At the present time, we assume that the use of the other accounting standards and interpretations that have been published but are not yet in use will not have any material effect on the presentation of the financial position, financial performance and cash flow of the EDAG Group.

Accounting and Valuation Principles

For this Consolidated Interim Report, a discount rate of 4.53 percent has been used for pension provisions in Germany 12/31/2022: 4.14 percent). A discount rate of 1.98 percent has been used for pension provisions in Switzerland (12/31/2022: 2.25 percent).

In accordance with the objective of financial statements set out in F.12 et seq., IAS 1.9 and IAS 8.10 et seq., IAS 34.30(c) was applied when determining income tax expense for the interim reporting period. Accordingly, the weighted average expected annual tax rate in the amount of 33.33 percent (12/31/2022: 32.22 percent effective reported tax ratio) was used.

Otherwise, the same accounting and valuation methods and consolidation principles as were used in the 2022 consolidated financial statements for EDAG Group AG were applied when preparing the Consolidated Interim Report and determining comparative figures. A detailed description of these methods has been published in the Notes to the Consolidated Financial Statement in the Annual Report for 2022. This Consolidated Interim Report should therefore be read in conjunction with the Consolidated Financial Statement of EDAG Group AG for December 31, 2022.

Irregular expenses incurred during the financial year are reported in cases where reporting would also be effected at the end of the financial year.

The EDAG Group's operating activities are not subject to any significant seasonal influences.
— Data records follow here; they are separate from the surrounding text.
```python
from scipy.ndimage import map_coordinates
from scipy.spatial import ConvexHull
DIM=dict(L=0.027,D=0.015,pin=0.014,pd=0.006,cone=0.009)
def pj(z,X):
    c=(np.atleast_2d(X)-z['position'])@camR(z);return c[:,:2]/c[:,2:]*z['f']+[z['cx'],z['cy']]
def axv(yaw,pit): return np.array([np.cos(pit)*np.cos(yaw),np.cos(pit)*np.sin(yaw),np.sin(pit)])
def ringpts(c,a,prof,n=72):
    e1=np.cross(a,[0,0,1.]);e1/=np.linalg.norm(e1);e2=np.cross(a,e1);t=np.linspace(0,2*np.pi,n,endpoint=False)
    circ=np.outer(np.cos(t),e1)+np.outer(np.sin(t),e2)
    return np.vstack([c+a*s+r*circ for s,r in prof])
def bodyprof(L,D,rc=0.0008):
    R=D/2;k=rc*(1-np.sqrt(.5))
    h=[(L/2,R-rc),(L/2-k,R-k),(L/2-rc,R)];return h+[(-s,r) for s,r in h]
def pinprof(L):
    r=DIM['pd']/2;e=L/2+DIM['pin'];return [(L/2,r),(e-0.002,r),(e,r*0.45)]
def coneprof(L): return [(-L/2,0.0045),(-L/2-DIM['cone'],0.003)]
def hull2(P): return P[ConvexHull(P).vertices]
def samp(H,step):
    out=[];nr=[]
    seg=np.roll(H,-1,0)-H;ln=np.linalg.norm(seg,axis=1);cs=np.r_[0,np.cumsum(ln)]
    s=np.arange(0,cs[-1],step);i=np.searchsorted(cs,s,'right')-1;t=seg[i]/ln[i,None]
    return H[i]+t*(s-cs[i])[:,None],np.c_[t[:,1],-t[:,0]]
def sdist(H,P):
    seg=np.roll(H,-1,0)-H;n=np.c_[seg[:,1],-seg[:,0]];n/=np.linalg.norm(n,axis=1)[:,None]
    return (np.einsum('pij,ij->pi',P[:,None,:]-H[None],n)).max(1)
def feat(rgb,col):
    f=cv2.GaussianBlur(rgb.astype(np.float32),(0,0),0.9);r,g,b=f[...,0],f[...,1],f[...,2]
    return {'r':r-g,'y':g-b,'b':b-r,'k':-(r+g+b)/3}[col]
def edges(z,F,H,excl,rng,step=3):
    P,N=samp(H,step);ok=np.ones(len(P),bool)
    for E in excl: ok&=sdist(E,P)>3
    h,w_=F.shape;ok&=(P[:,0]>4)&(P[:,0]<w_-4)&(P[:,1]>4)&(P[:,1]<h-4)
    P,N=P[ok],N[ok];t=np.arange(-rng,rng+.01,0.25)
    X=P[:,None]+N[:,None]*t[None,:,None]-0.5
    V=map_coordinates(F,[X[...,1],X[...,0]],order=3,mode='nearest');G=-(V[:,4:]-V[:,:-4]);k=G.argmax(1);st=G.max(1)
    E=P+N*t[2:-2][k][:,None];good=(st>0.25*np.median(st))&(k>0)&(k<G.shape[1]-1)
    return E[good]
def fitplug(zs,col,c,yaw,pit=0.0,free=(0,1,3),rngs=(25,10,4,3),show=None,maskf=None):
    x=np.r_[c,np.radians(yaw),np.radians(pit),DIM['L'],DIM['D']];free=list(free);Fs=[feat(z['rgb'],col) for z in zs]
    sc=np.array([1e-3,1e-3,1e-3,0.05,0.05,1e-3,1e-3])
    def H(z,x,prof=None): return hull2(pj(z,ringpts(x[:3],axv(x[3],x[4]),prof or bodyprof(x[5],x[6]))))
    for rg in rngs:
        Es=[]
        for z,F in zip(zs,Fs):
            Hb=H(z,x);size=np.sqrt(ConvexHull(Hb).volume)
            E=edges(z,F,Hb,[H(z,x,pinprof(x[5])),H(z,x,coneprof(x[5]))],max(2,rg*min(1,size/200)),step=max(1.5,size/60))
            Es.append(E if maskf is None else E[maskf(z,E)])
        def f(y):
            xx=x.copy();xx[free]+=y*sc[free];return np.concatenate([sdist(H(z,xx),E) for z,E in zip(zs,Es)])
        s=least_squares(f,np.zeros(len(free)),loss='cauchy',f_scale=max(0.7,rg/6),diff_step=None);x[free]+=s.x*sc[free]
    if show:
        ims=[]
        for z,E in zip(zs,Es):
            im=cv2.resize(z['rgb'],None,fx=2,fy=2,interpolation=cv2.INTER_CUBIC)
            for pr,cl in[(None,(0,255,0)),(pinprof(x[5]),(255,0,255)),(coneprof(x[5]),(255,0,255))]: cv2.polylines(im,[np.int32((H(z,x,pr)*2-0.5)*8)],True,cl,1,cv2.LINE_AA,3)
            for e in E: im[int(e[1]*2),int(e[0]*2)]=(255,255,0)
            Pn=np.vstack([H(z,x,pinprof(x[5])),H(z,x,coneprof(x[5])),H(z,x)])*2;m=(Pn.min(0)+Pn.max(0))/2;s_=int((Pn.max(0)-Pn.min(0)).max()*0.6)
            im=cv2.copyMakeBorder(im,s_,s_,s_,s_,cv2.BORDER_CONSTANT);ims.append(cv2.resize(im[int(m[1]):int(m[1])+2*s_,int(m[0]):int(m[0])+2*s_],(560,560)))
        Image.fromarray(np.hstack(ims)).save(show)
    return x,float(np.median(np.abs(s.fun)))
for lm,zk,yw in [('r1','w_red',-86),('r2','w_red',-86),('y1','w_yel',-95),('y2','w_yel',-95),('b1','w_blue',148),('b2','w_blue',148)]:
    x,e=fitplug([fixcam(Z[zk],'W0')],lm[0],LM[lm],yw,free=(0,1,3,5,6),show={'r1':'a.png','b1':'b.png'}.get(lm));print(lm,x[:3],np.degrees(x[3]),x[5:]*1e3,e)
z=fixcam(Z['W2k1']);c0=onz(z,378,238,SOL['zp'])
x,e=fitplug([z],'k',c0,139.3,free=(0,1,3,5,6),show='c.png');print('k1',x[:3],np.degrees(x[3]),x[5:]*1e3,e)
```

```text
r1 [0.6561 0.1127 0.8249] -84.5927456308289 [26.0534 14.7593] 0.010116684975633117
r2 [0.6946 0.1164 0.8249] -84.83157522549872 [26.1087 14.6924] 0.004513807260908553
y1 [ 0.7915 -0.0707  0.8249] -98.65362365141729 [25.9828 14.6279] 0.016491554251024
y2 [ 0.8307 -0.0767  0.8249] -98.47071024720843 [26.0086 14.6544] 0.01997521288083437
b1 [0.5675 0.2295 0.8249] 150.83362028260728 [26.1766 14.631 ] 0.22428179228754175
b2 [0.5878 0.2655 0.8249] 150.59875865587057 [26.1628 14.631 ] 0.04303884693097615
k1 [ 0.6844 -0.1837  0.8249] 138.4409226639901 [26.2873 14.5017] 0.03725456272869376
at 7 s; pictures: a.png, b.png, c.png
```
Estimates and Discretionary Decisions

Preparation of the Consolidated Interim Report in accordance with IFRS requires management to make estimates and discretionary decisions that may affect the recognition and measurement of assets and liabilities in the balance sheet, the disclosure of contingent receivables and liabilities on the balance sheet date, and the reported income and expenses for the reporting period.
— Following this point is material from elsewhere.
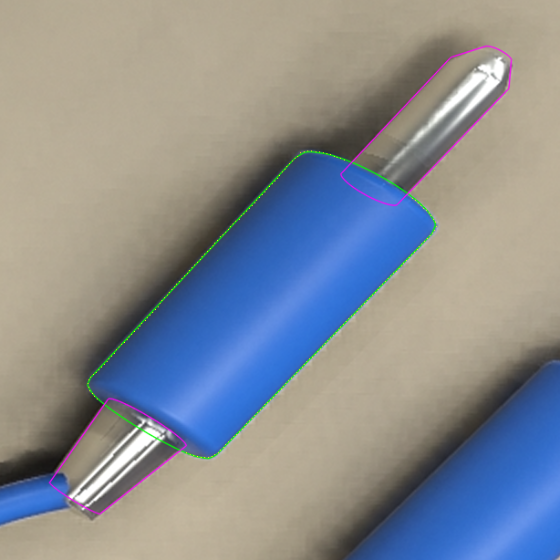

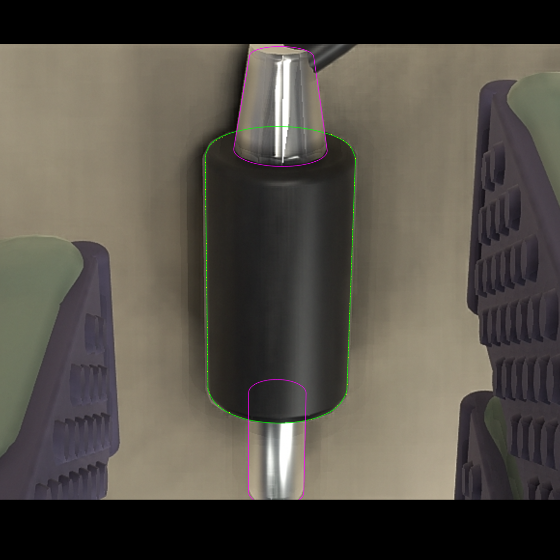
Due to the continuing geopolitical conflicts, these estimates and discretionary decisions are subject to increased uncertainty. The amounts actually realized may deviate from these estimates and discretionary decisions; changes may have a material impact on the Consolidated Interim Report.
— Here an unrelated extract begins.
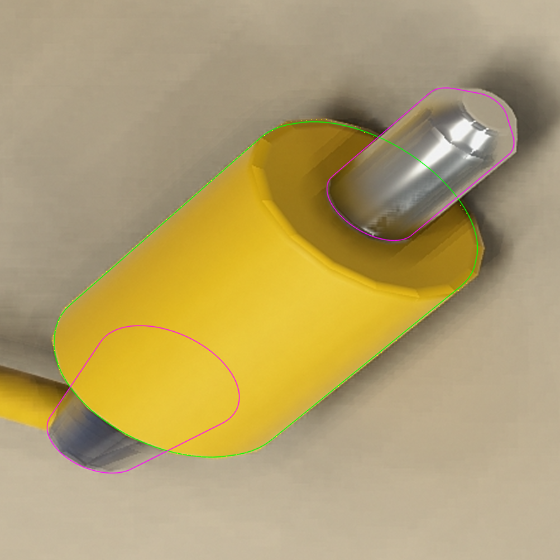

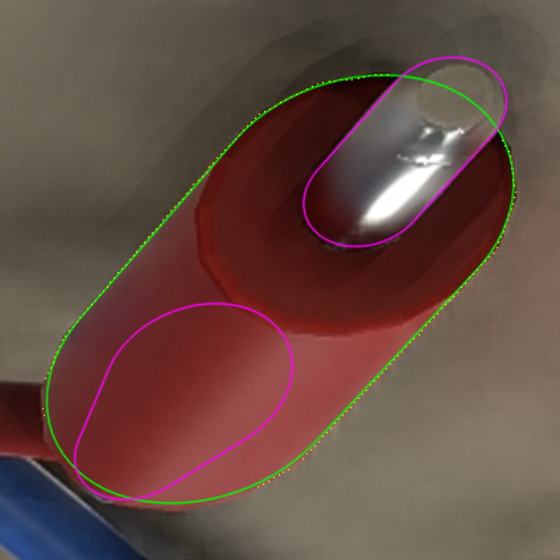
5.3 Changes in the Scope of Consolidation

On September 30, 2023, the group of combined or consolidated companies is composed as follows:

Switzerland Germany Other countries Total
Fully consolidated companies 2 5 20 27
Companies accounted for using the equity method - 1 - 1
Companies included at acquisition cost [not included in the scope of consolidation] - 3 1 4

EDAG Engineering Austria GmbH was founded with the registration dated August 29, 2023. As of the reporting date, the company is not yet fully operational and is therefore included at acquisition cost.

The other companies included at acquisition cost are for the most part non-operational companies and general partners, and are not included in the scope of consolidation. The company accounted for using the equity method that is included is an associated company.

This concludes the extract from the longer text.